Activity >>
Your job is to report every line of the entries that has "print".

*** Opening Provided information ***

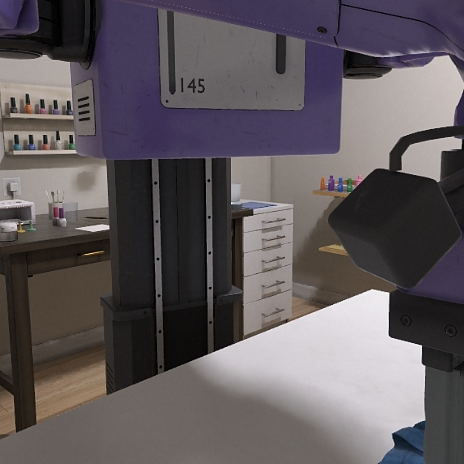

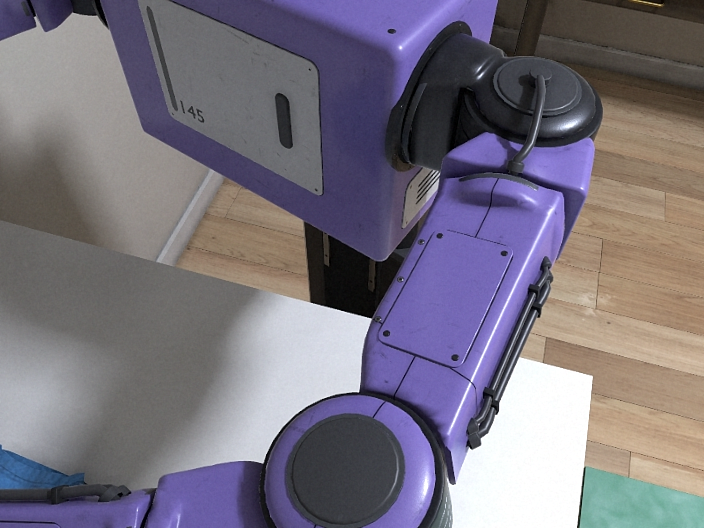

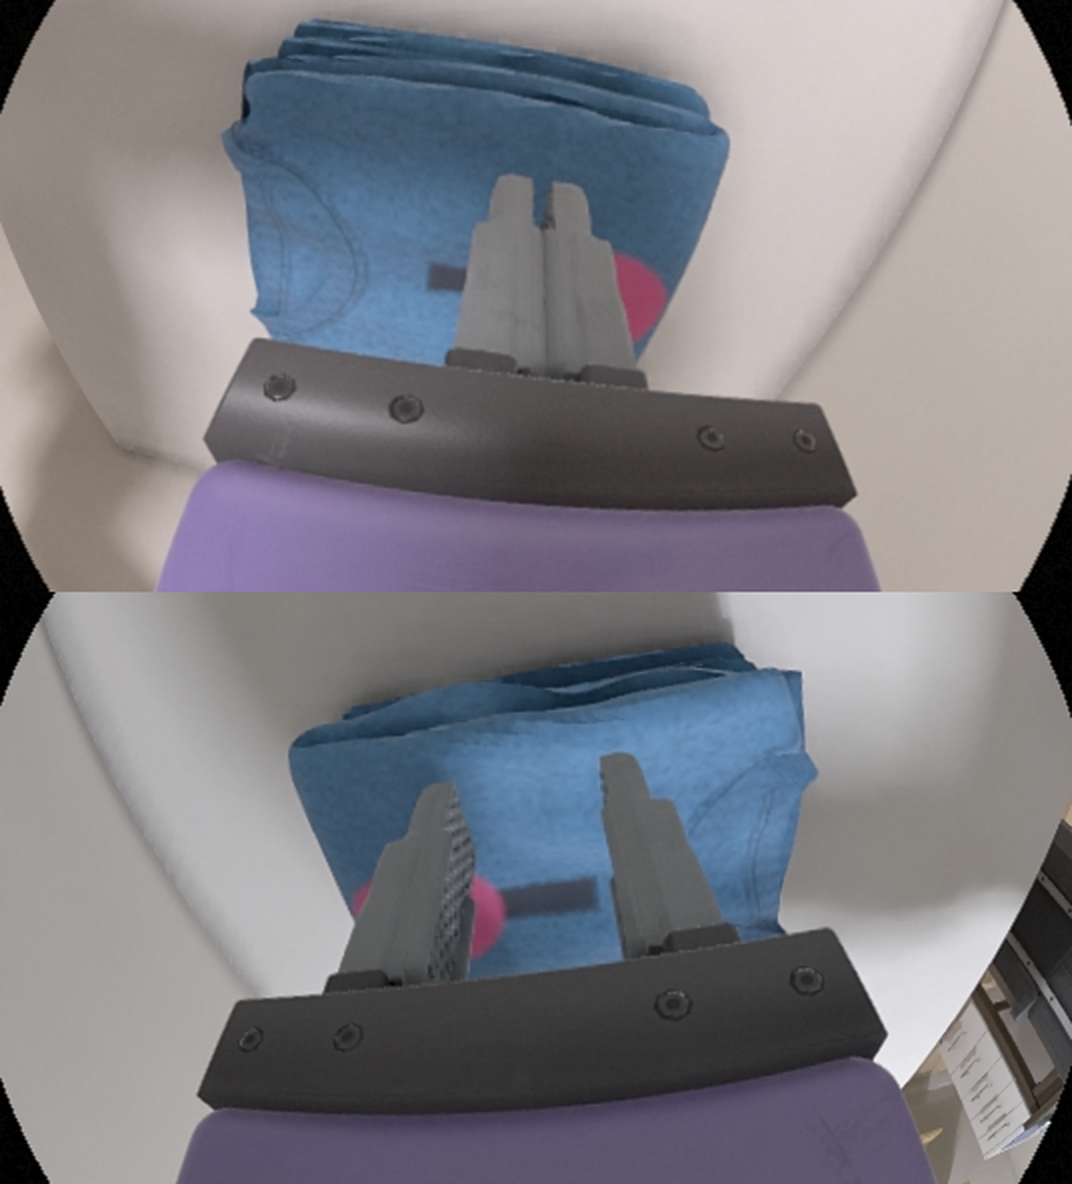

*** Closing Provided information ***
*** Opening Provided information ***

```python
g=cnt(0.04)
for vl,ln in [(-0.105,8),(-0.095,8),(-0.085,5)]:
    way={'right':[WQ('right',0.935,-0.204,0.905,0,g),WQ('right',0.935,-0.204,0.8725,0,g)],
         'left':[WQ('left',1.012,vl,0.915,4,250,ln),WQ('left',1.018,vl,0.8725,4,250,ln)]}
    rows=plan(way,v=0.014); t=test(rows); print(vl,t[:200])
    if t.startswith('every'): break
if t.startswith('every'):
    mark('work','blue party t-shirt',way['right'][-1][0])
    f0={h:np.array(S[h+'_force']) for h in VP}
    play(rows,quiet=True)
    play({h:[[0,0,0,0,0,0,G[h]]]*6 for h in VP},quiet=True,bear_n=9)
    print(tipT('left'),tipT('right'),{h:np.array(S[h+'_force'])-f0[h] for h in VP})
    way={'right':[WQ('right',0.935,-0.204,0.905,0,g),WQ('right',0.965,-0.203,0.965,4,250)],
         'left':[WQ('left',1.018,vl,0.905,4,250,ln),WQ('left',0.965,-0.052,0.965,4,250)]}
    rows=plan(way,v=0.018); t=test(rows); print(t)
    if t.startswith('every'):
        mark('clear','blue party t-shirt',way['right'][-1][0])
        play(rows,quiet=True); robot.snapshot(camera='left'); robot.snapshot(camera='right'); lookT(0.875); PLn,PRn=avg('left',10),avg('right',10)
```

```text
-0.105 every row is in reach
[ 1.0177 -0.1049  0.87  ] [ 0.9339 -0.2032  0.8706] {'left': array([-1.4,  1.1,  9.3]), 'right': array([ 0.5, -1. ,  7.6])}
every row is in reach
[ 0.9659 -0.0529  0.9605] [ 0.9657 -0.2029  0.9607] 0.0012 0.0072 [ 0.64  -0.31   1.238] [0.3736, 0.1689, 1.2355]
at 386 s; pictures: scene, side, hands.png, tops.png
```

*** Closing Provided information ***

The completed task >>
    rows=plan(way,v=0.014); t=test(rows); print(vl,t[:200])
    print(tipT('left'),tipT('right'),{h:np.array(S[h+'_force'])-f0[h] for h in VP})
    rows=plan(way,v=0.018); t=test(rows); print(t)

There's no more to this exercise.